Well, it turns out that defense contractors spend quite a bit of money on political donations. From 1991 to 1997, defense contractors spent more on political contributions than the tobacco industry, $32.3 million vs. $26.9 million. I’m not saying these donations are related to purchasing useless expensive weapons by our politicians, I’m just saying is all.

Returning to the subject of nuclear weapons, the United States currently maintains an arsenal of eight thousand active warheads.

This is an expensive process. Dr. Korb estimates that the United States could save 15 billion per year by cutting down our arsenal to one thousand, but such a reduction will likely not happen.

I really don’t get this. How could we possibly need that many nuclear weapons? Do we, like, keep the second four thousand in reserve on the off chance that the first four thousand fail to do sufficient damage the target? Any potential nuclear exchange with nuke-possessing nation would result in mutually assured destruction.

There would be no winners in such an exchange, and having eight thousand bombs isn’t going to help us when we’re too vaporized to fire them.

Increasing military spending may give a sense of security, but it is a false sense.
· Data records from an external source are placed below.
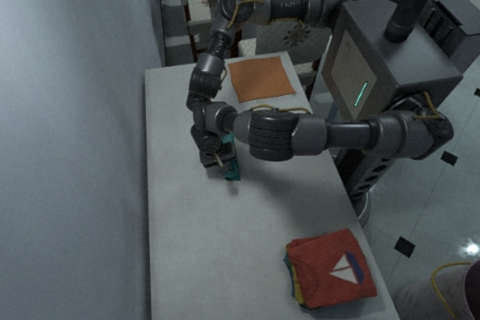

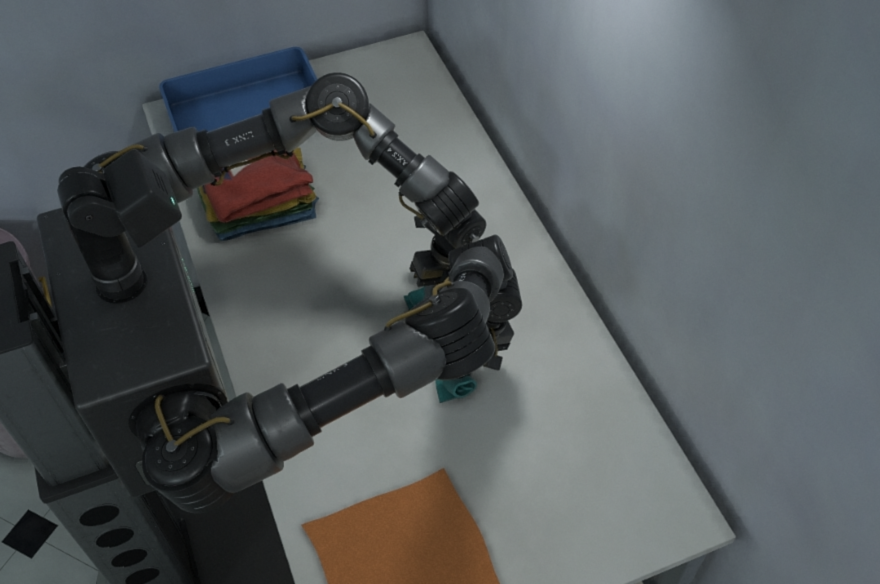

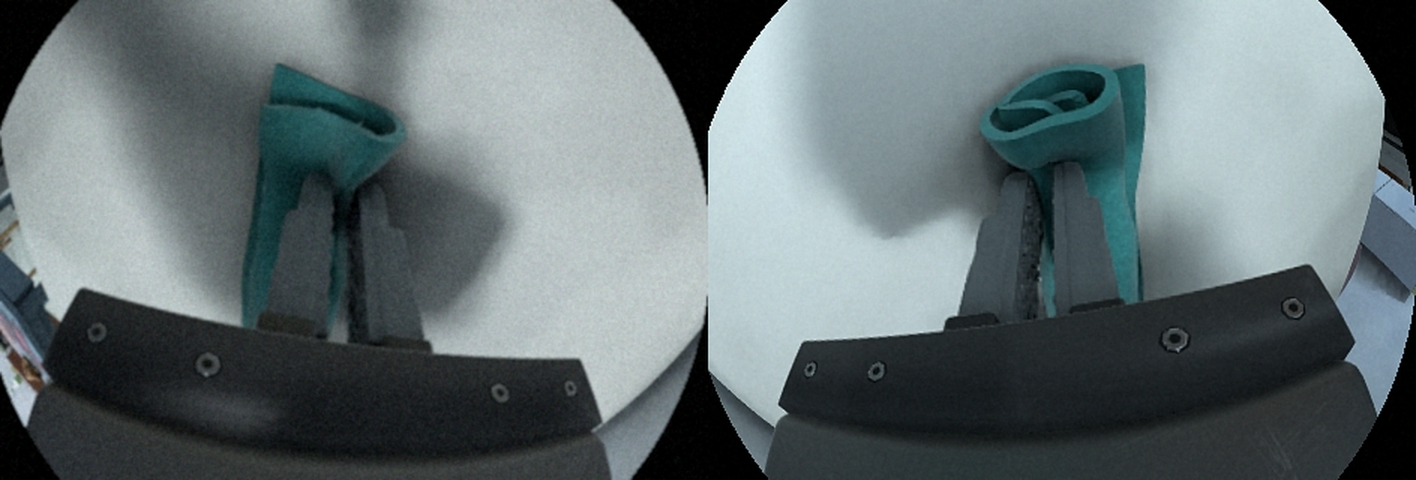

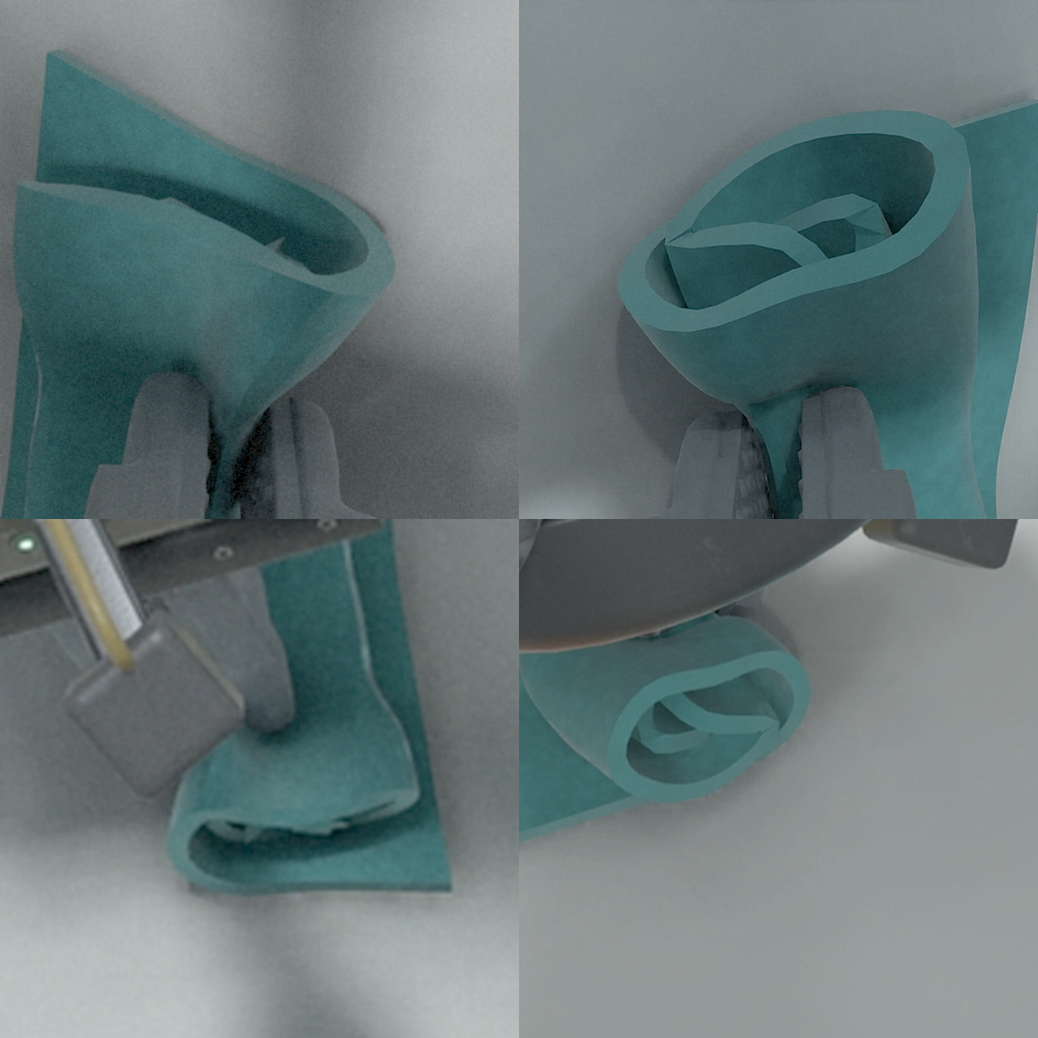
Current events and history have shown that even the most sophisticated technology can easily be trumped by the most basic methods.

Saddam Hussein made our smartest bombs useless by using human shields on his military bases so that we could not strike. The Serb army was able to down a one-billion dollar plane by hiding in the woods and using Soviet vacuum-tube technology.

Timothy McVeigh was able to bomb the Oklahoma government building using fertilizer, fuel oil and a van. Biological warfare could easily be instituted by one person, from within the United States or outside.

Meanwhile, 1.5 million American kids qualified for head start don’t get in due to lack of funds. One-third of our school buildings are in need of extensive repair or replacement.

Our national forests are being logged by the government for money. Politicians, like Bush, who pander to irrationality and Freudian complexes should be put in their place. Move our money, you fools.

Elton Wong is a junior in philosophy and biology from Ames.